By early May of 1776, the colonies are strained to the breaking point. The war has already begun, whether anyone wants to admit it or not. Lexington and Concord are no longer rumors. They are memories. Blood has been spilled, and once that happens, arguments change. You can still talk about reconciliation, and many do, but the ground under that conversation has shifted. The King had already declared the colonies outside his protection months earlier, and that act alone has severed something fundamental.

The old relationship is not just damaged. It is unraveling.

Inside Congress, the tension is constant. Letters arrive from the colonies demanding action. Not discussion. Not delay. Action. Men like John Adams feel that pressure every day, reading the frustration of their constituents, hearing the same question over and over again. What are you waiting for?

And yet Congress hesitates.

Not because they are blind to what is happening, but because they understand something that is easy to overlook. Declaring rights is one thing. Building a government that can sustain those rights is something else entirely. It is the difference between tearing down a house and constructing one that will not collapse the first time a storm hits.

That is the problem sitting in the room on May 10.
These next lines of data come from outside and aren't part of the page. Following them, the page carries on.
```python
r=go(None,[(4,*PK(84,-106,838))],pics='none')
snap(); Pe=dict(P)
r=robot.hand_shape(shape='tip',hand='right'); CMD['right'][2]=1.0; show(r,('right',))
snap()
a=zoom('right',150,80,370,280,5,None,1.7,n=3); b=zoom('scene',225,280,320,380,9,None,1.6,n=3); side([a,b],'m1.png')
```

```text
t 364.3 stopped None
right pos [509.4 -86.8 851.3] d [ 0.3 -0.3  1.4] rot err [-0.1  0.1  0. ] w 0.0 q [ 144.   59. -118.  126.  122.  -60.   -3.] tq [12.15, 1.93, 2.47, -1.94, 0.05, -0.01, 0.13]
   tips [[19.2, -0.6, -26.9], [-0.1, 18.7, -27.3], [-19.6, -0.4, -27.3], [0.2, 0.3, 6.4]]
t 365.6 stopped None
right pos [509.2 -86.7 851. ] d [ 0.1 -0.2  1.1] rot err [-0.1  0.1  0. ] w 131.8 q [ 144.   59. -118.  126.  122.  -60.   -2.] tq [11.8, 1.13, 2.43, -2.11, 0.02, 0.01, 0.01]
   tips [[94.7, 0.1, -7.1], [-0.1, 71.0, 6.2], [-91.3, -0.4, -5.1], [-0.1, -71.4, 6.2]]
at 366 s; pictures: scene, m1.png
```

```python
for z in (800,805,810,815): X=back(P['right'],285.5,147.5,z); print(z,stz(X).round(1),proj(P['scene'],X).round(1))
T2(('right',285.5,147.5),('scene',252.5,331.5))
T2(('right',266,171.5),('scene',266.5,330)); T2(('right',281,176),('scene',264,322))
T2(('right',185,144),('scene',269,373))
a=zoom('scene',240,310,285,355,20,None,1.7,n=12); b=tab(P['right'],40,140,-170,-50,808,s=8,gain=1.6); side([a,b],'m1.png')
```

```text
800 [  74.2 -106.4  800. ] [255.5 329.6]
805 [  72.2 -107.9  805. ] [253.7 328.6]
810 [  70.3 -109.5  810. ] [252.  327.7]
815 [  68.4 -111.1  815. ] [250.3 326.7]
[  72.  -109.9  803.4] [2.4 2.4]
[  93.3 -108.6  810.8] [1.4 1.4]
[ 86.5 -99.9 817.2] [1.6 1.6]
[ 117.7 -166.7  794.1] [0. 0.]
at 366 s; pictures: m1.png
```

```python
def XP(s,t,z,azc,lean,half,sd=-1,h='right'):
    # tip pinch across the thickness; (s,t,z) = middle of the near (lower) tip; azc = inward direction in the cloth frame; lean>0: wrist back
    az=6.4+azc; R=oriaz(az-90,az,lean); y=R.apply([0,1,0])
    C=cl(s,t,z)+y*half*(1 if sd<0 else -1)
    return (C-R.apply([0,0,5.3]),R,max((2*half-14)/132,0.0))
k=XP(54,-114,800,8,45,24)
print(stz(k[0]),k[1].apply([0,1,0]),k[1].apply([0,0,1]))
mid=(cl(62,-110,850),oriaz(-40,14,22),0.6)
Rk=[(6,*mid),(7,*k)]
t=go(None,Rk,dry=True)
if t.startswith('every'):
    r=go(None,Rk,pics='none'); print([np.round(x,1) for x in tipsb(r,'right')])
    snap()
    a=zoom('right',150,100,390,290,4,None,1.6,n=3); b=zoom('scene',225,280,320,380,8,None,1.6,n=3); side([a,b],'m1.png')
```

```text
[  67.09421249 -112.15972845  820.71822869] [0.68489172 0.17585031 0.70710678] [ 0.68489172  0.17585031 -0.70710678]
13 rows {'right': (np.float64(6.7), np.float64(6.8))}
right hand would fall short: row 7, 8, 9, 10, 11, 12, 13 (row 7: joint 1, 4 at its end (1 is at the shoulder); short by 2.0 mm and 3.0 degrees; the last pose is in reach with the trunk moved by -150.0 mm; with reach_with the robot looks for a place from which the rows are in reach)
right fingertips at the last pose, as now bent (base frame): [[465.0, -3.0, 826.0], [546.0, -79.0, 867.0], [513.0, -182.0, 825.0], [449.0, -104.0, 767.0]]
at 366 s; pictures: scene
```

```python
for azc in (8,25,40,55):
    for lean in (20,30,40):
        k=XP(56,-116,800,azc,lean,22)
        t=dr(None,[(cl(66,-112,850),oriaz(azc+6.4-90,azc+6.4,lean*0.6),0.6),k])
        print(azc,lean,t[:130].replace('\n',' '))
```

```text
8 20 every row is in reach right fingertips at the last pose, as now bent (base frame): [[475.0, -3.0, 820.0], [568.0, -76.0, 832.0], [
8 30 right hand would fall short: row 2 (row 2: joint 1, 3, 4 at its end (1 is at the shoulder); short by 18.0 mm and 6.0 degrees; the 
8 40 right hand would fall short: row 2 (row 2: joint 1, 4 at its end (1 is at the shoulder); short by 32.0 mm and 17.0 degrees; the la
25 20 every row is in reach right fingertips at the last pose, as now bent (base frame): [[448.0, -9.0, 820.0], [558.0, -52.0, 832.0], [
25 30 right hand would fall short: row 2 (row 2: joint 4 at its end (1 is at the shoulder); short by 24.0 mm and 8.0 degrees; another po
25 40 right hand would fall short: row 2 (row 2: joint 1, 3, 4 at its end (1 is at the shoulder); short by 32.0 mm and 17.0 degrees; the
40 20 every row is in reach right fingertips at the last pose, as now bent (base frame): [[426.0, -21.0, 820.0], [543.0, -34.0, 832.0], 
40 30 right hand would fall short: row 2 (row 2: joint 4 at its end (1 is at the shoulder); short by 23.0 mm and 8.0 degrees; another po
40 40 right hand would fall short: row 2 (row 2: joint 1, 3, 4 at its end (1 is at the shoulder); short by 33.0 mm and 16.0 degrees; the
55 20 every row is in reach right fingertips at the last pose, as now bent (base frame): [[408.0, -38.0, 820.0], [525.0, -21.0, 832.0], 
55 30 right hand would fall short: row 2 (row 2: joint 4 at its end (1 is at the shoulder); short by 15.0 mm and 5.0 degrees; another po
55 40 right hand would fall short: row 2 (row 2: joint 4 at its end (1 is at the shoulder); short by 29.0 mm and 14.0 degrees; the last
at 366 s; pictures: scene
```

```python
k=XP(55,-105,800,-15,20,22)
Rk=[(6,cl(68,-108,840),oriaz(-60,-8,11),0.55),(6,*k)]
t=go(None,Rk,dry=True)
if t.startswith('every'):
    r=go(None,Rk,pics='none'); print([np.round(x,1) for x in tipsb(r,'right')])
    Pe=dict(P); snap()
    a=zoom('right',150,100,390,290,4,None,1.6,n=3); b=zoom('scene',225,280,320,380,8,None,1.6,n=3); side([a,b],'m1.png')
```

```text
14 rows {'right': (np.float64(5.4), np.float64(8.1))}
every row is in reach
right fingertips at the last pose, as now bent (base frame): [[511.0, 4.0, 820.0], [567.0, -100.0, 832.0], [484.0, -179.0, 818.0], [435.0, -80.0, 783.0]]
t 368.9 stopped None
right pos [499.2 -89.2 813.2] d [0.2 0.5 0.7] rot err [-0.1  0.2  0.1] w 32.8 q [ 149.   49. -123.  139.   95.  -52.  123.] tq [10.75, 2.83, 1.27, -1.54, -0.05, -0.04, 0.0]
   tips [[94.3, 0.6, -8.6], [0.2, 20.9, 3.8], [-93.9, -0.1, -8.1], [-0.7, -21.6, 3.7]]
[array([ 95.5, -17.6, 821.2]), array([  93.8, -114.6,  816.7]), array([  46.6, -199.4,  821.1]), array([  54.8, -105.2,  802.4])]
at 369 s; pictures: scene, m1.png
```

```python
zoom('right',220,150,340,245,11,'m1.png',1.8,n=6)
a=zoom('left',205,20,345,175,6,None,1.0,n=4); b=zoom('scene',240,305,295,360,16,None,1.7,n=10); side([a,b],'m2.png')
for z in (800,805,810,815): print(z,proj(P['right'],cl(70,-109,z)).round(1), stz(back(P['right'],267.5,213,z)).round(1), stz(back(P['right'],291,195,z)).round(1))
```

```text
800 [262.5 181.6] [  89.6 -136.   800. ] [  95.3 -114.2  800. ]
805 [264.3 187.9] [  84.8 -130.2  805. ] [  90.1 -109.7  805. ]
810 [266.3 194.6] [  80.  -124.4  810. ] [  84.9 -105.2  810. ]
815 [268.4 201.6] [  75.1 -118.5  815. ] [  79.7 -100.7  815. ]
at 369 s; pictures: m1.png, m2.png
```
Up to this point, much of the colonial argument has been negative. A list of grievances. A catalog of injuries. A clear and growing case that something is wrong. Parliament has overreached. The Crown has failed. Rights have been violated. The logic is sound, and the anger is justified.

But there is a limit to how far that kind of argument can take you. Eventually, you have to answer a different question. Not what is wrong, but what comes next.

That is where this line about safety and happiness enters the story, and it does so with a kind of quiet authority that almost hides its significance. It is not about rebellion. It is about responsibility. It is not about ending something. It is about beginning something that has never existed before.

When Congress tells the colonies to adopt governments that will best secure their safety and happiness, it is doing more than offering advice. It is transferring legitimacy. It is saying, in effect, that the authority to govern no longer flows from the Crown. It flows from the people themselves.

That is a dangerous idea.

Not dangerous in the sense of chaos, though chaos is always a risk. Dangerous in the sense that it places a burden on the very people who have spent years arguing against authority. It is one thing to say that the King is wrong. It is another thing to say you must now take his place.

And that is exactly what this resolution demands.

John Adams understands this better than most. In the days surrounding May 10, his writing takes on a different tone. There is still urgency, still conviction, but there is also something else. A recognition that this moment is not just about separation. It is about creation. He writes of the opportunity to begin government anew, to construct something from the foundation rather than patching together what remains of the old system.

That sounds inspiring, and it is, but it is also unsettling. Because beginning again means there is no safety net.

The colonies have spent generations operating under the framework of British governance, even as they have argued against parts of it. Courts, assemblies, governors, all of these structures, however flawed, have provided a kind of stability. Remove them, and you are left with possibility, but also with uncertainty.

That uncertainty hangs over Congress like a storm cloud.

You can hear it in the debates. John Dickinson, cautious and deliberate, is deeply uncomfortable with the direction things are taking. He is not blind to the problems. He simply does not trust the solution. Independence, or anything that resembles it, feels premature, even reckless. Adams, on the other hand, sees hesitation as a greater danger. The longer Congress delays, the more the situation deteriorates.

Between them lies the central tension of the moment. How do you move forward without knowing exactly where you are going?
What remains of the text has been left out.